Nellie Bly — Le tour du monde en 72 jours, seule, en 1889
Le 14 novembre 1889, une journaliste de 25 ans quitte New York avec un seul sac. Son pari : battre le record fictif de Phileas Fogg dans Le Tour du monde en 80 jours de Jules Verne. Seule. Sans chaperon. À une époque où une femme ne traverse pas la rue sans permission. Nellie Bly — née Elizabeth Cochran, Pennsylvanie, milieu modeste — écrivait déjà sous pseudonyme parce qu'une femme ne publiait pas sous son vrai nom. Deux ans plus tôt, elle s'était fait interner volontairement dans un asile psychiatrique new-yorkais pour en dénoncer les conditions. Son reportage, Ten Days in a Mad House, avait provoqué une enquête du grand jury et des réformes immédiates.
Le tour du monde, elle le boucle en 72 jours, 6 heures et 11 minutes. Sans GPS, sans téléphone, sans filet de sécurité — juste du culot et un carnet de notes. Elle devient la journaliste la plus célèbre de son temps.

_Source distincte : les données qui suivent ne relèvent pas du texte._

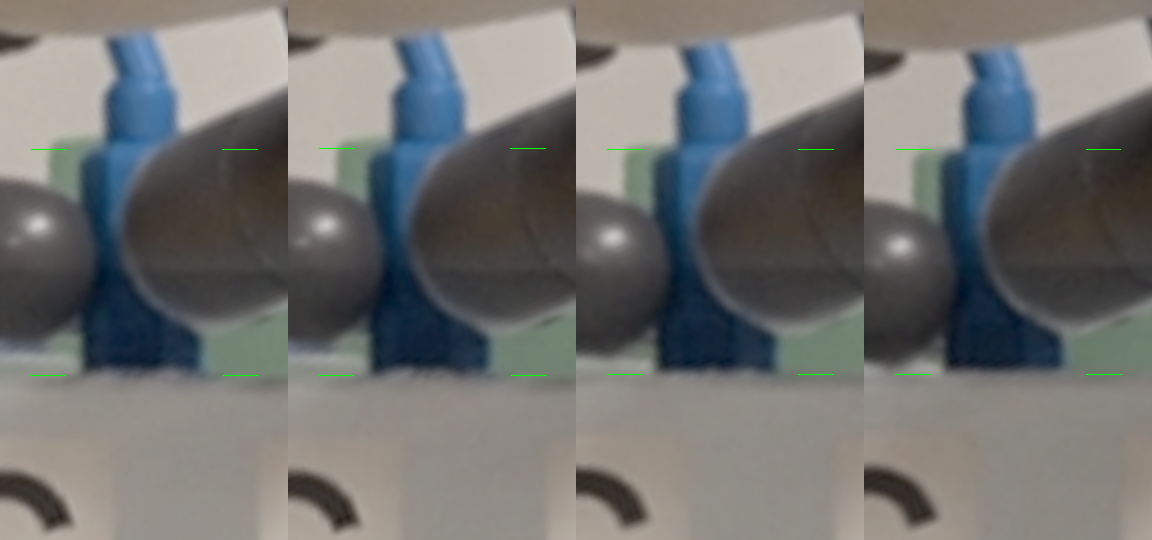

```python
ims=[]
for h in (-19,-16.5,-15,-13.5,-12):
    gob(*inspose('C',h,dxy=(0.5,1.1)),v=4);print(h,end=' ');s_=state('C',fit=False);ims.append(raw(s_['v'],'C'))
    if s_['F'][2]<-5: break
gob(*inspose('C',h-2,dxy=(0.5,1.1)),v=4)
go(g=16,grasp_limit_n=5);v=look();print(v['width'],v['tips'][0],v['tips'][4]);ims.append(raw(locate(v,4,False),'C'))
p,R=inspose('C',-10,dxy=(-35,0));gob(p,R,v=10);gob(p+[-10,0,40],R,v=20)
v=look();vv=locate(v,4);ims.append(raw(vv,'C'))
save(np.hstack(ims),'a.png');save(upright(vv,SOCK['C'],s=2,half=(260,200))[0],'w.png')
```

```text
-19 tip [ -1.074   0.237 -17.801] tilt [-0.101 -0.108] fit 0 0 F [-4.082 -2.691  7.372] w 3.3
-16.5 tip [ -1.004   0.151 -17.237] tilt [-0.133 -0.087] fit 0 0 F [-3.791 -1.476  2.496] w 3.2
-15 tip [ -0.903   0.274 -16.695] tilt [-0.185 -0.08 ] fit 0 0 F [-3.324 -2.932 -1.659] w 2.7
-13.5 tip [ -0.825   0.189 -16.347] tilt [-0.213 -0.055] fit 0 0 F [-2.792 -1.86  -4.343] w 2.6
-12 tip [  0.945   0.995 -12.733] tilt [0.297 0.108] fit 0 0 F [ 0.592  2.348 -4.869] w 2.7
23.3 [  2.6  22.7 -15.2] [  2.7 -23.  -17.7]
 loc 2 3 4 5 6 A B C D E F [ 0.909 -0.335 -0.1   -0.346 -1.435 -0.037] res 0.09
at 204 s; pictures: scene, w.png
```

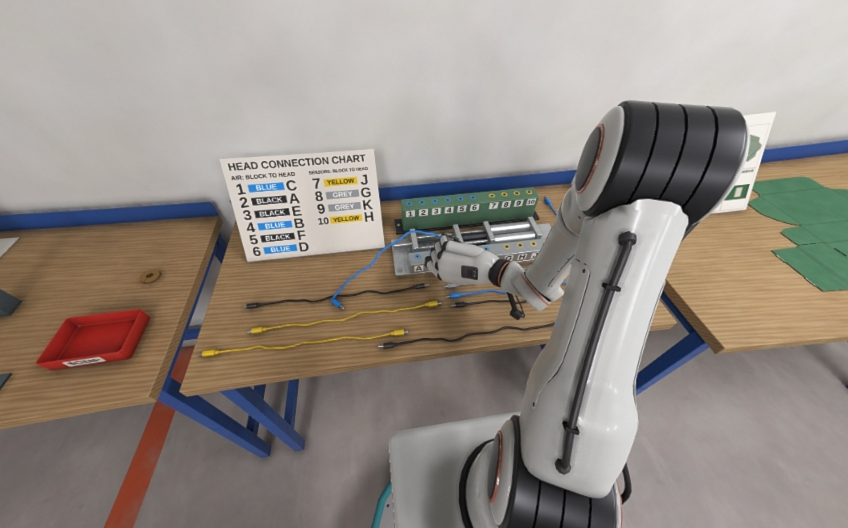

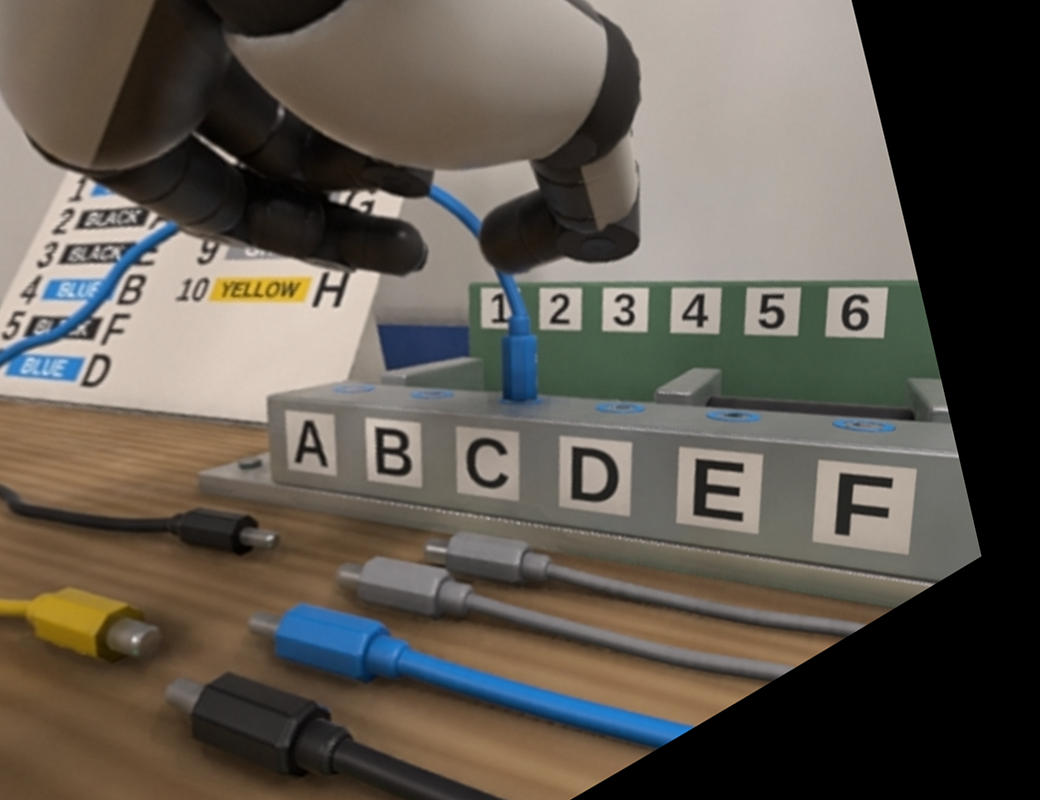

Aujourd'hui, 76% des femmes nomades que nous avons interrogées intègrent le genre dans leur choix de destination. Certaines renoncent à un pays, modifient un itinéraire, calculent le risque avant chaque départ. Nellie Bly faisait ce calcul à l'échelle d'un tour du monde, 130 ans plus tôt. La différence ? Elle n'avait même pas de modèle à suivre — elle était le modèle.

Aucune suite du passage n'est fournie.